En ce qui concerne la deuxième question, le contrôle de l'information - et la formation de l'opinion publique qui en résulte - est un problème majeur. Les grandes entreprises technologiques, menées par les ultra-milliardaires Elon Musk, Mark Zuckerberg et Jeff Bezos, ont adopté la thèse selon laquelle les réseaux sociaux sont des outils permettant de canaliser la liberté d'expression, ce qui signifie que les filtres et les soi-disant vérificateurs doivent disparaître. Et surtout, qu'ils ne peuvent pas s'ériger en contrôleurs, juges et émetteurs de contenus qu'ils n'aiment pas.
Dès son adoption, il est apparu que la loi européenne sur les services numériques (DSL) de février 2024 est totalement incompatible avec le premier amendement de la Constitution américaine, où la liberté d'expression est une priorité et où, par conséquent, il n'y a pas de place pour des réglementations qui ne sont rien d'autre que des formes de censure. La DSL donne aux États le pouvoir de nommer des « rapporteurs de confiance » pour être les gendarmes de la liberté d'expression, une réglementation qu'en Espagne, par exemple, on veut mettre en œuvre avec une loi sur les médias qui dénote déjà un parti pris partisan étouffant.

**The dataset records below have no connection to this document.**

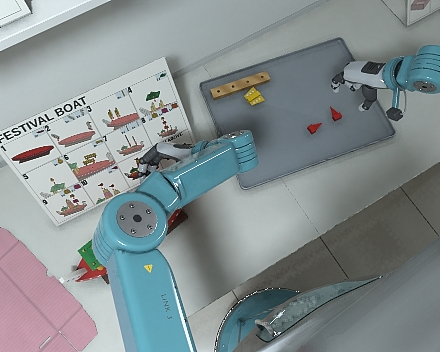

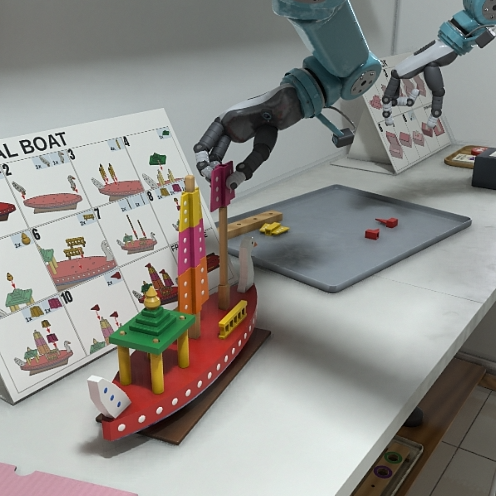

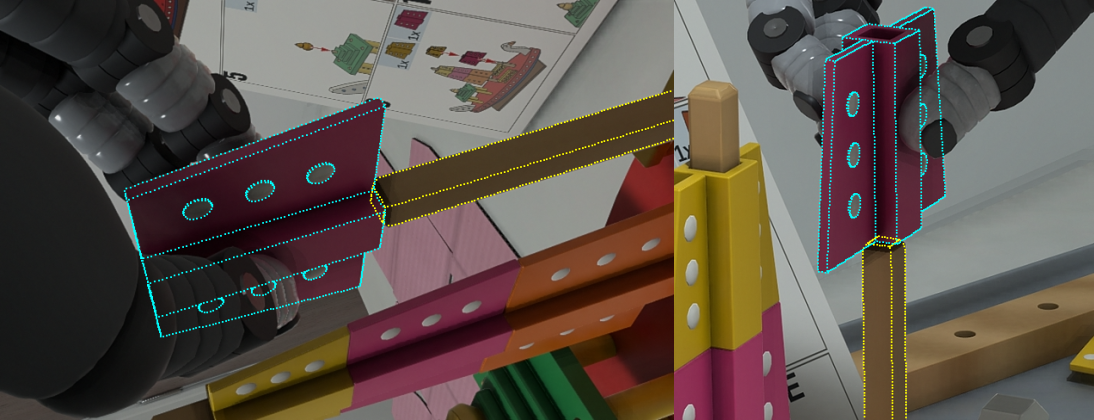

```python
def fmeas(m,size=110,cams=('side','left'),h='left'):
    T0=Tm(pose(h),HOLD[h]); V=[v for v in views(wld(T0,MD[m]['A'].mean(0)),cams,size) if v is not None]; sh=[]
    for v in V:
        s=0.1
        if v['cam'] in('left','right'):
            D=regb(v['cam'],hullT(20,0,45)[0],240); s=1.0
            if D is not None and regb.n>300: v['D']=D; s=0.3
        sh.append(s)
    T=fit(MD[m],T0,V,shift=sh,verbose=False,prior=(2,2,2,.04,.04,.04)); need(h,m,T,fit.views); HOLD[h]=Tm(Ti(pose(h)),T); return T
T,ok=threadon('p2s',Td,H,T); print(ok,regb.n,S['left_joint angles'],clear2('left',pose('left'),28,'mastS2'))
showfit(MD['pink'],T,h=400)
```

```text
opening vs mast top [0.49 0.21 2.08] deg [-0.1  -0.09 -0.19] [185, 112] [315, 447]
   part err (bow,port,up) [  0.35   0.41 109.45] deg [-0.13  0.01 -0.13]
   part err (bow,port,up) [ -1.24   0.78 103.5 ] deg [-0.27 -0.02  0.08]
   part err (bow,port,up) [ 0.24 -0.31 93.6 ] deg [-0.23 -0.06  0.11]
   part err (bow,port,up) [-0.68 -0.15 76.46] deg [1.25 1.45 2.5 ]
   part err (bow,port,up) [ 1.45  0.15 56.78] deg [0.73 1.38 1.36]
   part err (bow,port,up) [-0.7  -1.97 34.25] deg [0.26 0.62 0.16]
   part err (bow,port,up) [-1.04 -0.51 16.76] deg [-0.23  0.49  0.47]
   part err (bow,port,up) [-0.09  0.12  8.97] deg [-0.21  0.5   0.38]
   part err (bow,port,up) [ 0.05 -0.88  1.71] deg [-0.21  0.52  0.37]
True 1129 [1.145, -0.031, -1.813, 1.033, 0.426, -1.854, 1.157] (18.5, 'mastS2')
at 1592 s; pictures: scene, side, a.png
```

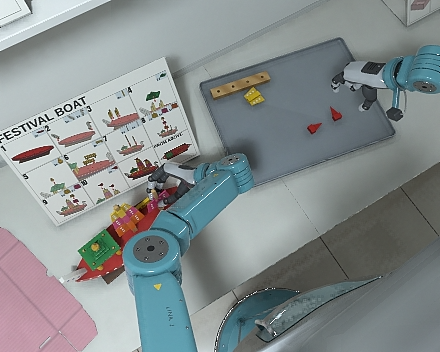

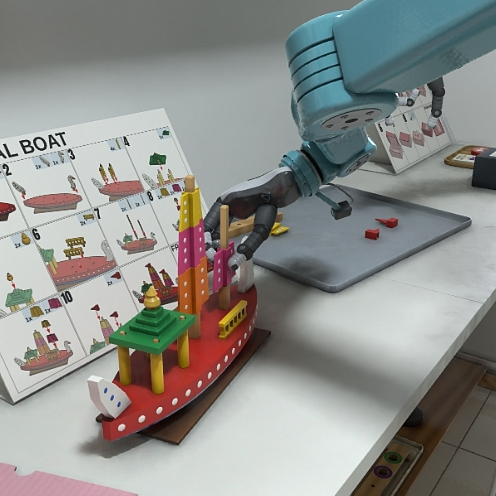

Fabrice Epelboim, professeur à Science Po en France et spécialiste des réseaux sociaux, estime que cette différence entre les Etats-Unis et l'Europe reflète un choc culturel plus large, qui « risque d'exacerber les tensions avec des citoyens qui, influencés par Hollywood depuis des générations, s'imaginent bénéficier d'une liberté d'expression similaire à celle des Etats-Unis alors qu'en réalité ce n'est pas le cas ». Selon lui, cette crise montre que nous sommes à un tournant historique, à tel point qu'il qualifie la vision américaine de la démocratie et la vision européenne de la démocratie d'« irréconciliables ».